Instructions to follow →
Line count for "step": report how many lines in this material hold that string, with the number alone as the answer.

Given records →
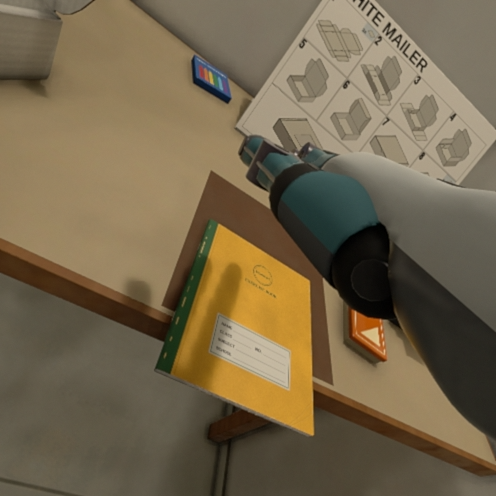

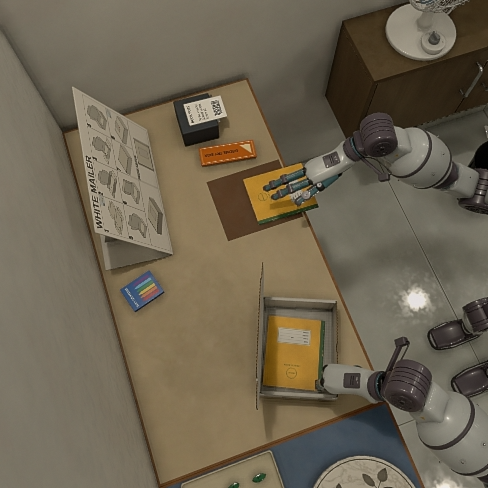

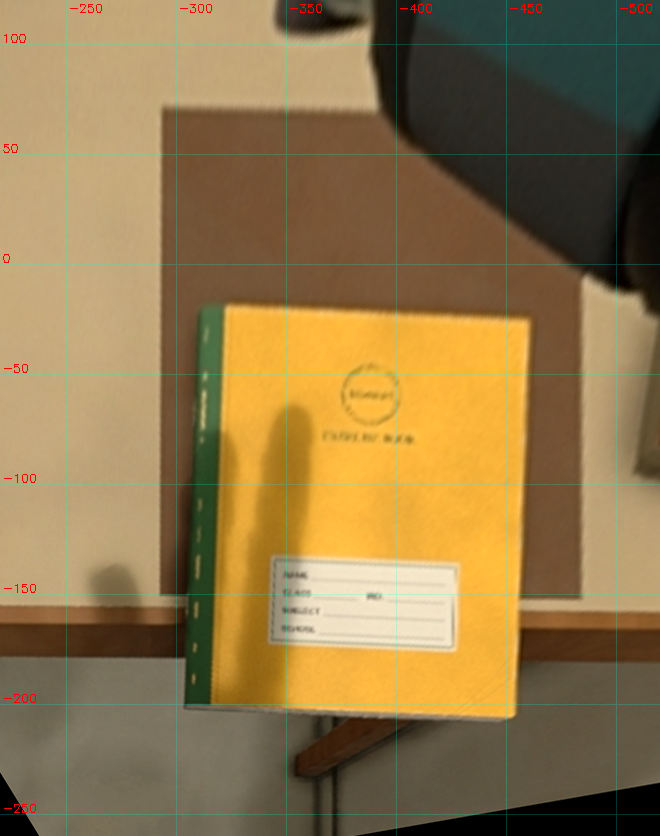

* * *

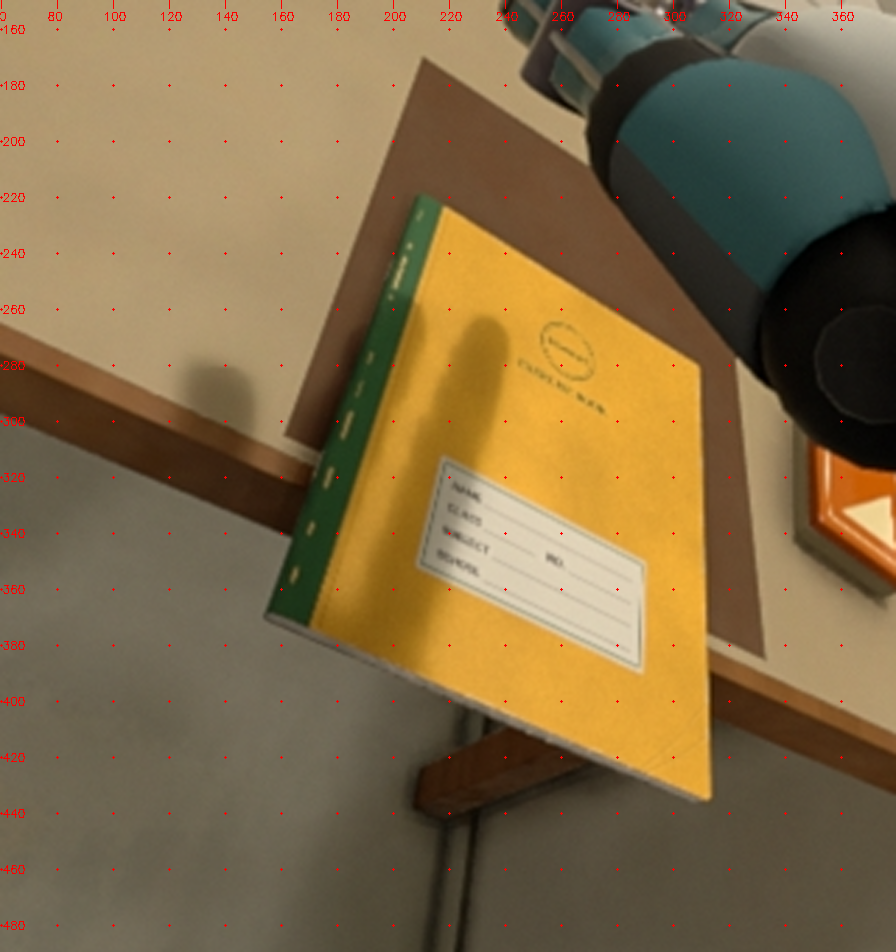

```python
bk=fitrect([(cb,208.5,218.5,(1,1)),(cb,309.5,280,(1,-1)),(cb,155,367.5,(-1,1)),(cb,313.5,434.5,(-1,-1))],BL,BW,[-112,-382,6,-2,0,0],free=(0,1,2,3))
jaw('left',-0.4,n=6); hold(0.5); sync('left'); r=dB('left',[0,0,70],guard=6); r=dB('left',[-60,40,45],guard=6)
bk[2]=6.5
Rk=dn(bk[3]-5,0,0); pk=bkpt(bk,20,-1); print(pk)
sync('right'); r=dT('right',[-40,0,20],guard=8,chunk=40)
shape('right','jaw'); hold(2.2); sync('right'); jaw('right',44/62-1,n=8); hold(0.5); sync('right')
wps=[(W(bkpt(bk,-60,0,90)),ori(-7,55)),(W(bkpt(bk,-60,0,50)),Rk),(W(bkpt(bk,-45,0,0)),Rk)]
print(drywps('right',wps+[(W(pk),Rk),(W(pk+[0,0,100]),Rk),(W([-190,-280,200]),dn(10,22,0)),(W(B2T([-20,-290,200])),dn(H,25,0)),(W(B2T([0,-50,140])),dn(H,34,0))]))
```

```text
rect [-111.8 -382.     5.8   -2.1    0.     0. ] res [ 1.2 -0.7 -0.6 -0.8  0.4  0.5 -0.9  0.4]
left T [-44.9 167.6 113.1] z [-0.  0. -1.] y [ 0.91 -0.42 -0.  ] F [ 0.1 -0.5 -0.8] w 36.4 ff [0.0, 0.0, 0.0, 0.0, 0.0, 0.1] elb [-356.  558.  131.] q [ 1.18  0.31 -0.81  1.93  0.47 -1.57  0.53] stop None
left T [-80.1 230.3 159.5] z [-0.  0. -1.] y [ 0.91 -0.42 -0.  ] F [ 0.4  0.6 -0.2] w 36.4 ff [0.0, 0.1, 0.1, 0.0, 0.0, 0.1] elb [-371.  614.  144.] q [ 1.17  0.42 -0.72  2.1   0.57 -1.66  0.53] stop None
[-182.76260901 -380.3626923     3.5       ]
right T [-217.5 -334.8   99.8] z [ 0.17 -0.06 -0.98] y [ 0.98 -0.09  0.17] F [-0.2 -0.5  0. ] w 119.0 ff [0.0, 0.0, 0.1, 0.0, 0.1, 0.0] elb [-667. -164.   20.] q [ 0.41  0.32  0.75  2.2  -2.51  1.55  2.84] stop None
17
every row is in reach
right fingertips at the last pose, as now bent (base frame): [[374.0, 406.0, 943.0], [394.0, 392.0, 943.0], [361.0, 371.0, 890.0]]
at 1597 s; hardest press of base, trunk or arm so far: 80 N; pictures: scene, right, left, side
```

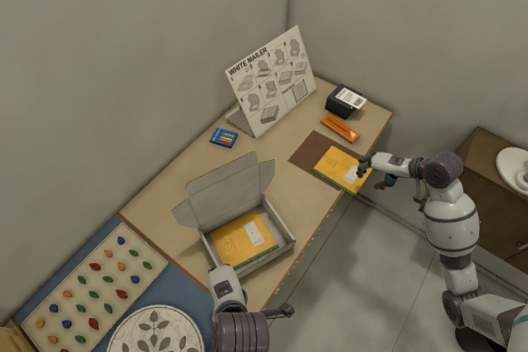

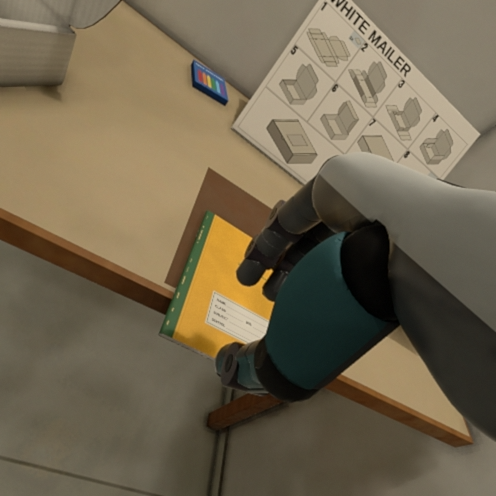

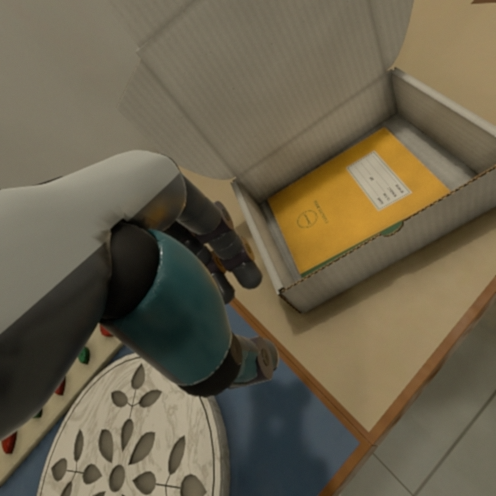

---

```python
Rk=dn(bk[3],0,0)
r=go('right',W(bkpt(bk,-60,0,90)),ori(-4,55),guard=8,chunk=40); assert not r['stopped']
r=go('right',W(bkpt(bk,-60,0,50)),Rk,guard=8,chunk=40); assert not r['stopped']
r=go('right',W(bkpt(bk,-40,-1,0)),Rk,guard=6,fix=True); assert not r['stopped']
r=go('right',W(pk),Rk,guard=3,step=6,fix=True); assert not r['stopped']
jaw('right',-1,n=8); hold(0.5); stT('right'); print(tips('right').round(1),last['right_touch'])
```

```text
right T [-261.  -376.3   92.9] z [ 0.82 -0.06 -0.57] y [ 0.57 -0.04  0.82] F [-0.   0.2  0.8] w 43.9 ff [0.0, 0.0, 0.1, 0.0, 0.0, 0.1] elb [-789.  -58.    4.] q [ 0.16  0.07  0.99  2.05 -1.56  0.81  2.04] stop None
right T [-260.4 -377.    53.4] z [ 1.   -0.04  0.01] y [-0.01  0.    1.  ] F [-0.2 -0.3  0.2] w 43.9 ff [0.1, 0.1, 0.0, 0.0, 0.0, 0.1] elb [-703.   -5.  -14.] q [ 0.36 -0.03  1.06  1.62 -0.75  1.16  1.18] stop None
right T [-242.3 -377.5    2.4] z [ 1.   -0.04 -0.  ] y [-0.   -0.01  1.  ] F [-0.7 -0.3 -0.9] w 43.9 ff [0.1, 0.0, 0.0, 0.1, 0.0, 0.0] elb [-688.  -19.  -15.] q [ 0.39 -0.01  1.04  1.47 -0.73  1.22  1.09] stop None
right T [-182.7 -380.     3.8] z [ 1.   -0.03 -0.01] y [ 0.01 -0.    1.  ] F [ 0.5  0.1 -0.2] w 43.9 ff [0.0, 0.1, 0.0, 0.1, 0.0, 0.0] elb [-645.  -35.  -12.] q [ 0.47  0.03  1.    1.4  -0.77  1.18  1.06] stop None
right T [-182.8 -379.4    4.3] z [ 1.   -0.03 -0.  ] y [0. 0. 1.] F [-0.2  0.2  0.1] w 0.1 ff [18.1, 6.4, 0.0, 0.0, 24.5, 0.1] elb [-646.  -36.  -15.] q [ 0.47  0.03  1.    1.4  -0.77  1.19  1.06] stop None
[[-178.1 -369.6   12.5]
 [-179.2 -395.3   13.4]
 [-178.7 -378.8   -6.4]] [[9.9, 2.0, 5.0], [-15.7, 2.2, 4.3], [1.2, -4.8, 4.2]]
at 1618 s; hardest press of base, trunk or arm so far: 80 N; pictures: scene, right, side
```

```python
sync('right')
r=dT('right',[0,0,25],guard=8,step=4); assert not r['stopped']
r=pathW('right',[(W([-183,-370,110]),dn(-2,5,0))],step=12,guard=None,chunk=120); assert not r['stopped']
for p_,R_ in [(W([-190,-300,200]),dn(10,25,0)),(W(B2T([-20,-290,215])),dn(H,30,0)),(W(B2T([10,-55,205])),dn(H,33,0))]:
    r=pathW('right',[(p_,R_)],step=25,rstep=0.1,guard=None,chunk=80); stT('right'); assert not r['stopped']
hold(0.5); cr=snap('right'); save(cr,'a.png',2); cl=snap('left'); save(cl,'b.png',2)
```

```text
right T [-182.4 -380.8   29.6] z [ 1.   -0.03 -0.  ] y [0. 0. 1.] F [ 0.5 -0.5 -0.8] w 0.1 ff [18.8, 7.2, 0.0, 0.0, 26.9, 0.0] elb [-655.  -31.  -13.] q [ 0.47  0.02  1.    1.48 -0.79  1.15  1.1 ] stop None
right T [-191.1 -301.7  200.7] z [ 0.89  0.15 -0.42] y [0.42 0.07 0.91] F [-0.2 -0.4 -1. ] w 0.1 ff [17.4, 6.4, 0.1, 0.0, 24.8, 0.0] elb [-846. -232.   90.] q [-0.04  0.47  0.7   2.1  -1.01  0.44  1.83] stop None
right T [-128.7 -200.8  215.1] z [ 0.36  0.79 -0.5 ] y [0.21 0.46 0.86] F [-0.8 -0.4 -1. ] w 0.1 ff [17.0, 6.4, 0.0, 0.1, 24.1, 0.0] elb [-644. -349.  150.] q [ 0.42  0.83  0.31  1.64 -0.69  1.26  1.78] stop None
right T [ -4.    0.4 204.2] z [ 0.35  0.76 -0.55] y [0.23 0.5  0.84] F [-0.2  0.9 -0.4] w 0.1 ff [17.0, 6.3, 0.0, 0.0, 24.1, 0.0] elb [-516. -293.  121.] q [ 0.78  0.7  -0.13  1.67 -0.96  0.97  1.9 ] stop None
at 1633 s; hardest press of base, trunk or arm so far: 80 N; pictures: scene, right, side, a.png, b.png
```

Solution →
4